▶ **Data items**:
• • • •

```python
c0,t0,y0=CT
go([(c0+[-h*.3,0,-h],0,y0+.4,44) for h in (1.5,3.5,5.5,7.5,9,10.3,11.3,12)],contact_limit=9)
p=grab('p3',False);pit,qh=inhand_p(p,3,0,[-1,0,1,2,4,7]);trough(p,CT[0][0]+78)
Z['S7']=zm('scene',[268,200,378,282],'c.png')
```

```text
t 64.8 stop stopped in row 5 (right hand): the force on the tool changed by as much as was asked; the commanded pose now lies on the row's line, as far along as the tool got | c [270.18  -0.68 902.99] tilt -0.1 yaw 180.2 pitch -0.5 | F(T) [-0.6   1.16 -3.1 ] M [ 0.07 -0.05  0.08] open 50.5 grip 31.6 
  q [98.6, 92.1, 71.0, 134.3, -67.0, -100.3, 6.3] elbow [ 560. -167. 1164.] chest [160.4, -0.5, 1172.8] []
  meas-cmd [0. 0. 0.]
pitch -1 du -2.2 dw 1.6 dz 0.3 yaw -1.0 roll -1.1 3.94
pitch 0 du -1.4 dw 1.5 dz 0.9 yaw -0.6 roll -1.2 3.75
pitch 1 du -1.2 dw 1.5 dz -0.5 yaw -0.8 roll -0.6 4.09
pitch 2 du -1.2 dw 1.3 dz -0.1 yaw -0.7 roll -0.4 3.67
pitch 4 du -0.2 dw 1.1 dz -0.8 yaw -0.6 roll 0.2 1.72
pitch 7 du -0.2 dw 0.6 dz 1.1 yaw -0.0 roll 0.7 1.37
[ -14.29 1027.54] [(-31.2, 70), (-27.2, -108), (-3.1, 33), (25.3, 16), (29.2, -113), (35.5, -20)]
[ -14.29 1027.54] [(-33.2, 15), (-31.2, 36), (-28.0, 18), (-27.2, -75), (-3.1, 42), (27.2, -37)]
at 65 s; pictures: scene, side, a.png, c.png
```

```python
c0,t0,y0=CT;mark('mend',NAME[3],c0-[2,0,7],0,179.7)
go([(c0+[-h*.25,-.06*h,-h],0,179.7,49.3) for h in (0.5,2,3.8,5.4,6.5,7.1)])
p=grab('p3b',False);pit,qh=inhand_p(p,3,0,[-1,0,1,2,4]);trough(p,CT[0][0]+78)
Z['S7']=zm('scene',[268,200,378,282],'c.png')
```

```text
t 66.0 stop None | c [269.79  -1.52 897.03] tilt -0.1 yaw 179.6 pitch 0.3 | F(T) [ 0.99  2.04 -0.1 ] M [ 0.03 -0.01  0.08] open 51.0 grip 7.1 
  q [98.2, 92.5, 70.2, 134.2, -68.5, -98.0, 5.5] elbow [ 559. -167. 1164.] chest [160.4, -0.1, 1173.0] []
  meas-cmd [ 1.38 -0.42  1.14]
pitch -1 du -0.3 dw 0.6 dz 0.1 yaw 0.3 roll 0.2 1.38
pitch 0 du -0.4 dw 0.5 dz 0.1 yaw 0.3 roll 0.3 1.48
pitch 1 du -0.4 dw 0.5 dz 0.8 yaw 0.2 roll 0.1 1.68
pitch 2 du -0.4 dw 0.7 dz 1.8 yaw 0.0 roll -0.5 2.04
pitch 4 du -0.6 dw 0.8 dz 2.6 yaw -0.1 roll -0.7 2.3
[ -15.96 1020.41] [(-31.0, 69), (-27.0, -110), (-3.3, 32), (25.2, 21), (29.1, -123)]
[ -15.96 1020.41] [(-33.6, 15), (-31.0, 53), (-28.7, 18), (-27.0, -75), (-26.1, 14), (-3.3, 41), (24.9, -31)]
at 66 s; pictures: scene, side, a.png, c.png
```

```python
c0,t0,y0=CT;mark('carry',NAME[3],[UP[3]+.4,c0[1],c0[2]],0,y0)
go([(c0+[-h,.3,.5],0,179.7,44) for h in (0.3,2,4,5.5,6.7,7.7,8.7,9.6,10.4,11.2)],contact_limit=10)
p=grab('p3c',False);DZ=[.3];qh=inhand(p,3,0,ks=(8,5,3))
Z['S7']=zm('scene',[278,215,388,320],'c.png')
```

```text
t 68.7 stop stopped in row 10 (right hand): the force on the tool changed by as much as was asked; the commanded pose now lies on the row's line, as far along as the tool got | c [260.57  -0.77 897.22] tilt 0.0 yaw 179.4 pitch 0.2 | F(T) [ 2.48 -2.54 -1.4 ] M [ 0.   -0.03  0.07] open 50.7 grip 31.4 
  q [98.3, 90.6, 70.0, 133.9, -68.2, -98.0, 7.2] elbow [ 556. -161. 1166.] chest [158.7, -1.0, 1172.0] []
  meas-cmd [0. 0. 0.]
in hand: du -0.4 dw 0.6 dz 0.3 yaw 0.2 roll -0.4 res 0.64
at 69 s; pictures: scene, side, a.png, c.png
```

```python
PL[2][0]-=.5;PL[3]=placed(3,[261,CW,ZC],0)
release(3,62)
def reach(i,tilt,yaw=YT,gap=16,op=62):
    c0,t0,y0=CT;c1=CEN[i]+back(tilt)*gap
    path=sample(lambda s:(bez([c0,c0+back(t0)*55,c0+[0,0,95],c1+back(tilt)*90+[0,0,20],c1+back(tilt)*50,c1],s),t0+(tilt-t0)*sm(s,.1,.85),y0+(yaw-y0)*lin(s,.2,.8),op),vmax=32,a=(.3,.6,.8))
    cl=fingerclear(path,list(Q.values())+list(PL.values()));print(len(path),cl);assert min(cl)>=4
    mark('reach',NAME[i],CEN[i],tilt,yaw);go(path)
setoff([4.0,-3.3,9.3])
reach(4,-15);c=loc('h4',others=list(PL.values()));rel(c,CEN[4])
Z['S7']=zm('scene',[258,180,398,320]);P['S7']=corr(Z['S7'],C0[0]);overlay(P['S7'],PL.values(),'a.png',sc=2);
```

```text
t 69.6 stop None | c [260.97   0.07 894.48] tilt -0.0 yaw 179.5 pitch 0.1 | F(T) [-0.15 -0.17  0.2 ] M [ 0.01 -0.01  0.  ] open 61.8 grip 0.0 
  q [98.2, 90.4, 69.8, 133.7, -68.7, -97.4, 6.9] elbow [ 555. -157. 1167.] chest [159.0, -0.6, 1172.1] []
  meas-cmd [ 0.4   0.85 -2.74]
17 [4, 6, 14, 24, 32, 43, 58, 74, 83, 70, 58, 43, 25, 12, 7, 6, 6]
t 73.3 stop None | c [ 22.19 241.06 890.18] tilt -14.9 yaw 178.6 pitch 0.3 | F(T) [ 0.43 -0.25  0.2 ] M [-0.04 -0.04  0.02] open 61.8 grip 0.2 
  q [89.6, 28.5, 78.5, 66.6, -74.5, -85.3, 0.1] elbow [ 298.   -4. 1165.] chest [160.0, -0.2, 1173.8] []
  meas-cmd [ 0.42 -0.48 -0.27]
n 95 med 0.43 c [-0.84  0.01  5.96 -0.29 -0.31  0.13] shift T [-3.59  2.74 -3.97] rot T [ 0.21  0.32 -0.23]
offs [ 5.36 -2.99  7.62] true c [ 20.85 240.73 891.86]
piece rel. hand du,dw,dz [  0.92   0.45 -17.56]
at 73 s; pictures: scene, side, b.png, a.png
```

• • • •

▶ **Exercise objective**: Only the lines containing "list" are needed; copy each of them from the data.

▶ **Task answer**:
    cl=fingerclear(path,list(Q.values())+list(PL.values()));print(len(path),cl);assert min(cl)>=4
reach(4,-15);c=loc('h4',others=list(PL.values()));rel(c,CEN[4])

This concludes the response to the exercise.